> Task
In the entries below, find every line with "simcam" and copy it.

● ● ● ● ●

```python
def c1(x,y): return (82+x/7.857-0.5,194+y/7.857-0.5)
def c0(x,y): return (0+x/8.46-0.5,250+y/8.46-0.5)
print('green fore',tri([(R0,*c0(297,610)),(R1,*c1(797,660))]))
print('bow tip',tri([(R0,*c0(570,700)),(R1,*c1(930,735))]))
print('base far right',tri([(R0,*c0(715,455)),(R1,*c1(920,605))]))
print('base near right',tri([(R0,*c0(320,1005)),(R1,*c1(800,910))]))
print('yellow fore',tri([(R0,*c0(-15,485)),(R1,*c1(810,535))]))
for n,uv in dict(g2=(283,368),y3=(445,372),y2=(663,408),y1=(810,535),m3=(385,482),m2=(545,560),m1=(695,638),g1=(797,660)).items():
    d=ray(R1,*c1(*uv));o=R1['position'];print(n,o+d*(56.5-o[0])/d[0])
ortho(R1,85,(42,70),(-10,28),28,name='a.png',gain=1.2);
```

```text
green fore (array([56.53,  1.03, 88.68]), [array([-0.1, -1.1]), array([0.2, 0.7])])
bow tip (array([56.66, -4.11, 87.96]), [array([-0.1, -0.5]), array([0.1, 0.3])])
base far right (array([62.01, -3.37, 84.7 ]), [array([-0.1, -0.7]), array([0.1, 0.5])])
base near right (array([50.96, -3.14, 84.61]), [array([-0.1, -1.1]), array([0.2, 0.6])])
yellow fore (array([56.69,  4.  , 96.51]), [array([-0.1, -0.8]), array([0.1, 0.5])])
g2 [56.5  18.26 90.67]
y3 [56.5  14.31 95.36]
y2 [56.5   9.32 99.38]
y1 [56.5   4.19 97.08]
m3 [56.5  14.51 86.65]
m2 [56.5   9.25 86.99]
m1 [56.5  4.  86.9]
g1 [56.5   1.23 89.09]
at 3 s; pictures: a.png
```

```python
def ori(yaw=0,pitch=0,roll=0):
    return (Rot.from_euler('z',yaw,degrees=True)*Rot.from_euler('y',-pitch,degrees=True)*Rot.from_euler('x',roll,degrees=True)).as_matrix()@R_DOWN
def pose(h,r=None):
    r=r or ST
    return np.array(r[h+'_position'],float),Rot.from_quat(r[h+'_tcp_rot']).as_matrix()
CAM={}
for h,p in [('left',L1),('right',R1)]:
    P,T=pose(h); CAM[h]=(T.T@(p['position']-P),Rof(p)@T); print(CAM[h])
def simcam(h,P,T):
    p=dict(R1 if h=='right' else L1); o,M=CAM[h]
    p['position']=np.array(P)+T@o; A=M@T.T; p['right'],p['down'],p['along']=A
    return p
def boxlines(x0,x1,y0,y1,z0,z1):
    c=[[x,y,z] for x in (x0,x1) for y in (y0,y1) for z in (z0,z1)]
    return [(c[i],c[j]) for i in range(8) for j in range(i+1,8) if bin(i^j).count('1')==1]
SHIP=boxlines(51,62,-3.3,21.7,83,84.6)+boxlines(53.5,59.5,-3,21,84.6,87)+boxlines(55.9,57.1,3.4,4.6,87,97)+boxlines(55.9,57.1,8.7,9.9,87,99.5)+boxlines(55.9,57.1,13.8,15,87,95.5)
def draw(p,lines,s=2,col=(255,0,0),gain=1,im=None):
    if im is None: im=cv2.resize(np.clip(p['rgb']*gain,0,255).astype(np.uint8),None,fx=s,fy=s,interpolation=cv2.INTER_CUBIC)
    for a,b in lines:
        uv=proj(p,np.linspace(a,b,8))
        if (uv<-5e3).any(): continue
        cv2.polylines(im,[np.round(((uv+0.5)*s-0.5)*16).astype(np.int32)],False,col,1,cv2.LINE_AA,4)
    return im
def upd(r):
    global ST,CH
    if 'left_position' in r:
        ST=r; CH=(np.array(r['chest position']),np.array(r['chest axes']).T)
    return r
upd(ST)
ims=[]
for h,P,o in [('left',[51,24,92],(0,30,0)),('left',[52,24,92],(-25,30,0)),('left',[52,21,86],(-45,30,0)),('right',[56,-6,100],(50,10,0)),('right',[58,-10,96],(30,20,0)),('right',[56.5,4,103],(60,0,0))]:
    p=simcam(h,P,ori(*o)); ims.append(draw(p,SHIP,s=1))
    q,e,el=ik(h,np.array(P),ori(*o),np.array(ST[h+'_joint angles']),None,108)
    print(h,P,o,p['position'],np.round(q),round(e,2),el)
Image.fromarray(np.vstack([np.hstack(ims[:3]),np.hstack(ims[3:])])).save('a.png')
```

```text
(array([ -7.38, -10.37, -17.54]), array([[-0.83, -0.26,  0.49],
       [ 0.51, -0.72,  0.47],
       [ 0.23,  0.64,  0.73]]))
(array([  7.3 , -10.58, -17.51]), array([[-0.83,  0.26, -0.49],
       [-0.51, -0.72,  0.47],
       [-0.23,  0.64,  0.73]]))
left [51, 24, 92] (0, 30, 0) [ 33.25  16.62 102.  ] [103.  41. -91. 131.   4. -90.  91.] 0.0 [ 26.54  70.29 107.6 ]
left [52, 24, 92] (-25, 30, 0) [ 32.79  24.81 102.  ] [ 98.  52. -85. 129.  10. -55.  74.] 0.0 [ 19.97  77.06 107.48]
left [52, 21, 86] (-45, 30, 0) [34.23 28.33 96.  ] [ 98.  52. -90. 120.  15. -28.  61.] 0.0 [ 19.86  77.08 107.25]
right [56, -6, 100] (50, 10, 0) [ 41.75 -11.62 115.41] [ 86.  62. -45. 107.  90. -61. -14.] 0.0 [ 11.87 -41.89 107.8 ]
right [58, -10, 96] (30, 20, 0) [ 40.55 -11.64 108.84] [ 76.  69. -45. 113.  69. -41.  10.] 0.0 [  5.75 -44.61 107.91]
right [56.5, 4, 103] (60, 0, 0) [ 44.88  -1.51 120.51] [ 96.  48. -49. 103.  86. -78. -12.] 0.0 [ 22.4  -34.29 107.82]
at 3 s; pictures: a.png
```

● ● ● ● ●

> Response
def simcam(h,P,T):
    p=simcam(h,P,ori(*o)); ims.append(draw(p,SHIP,s=1))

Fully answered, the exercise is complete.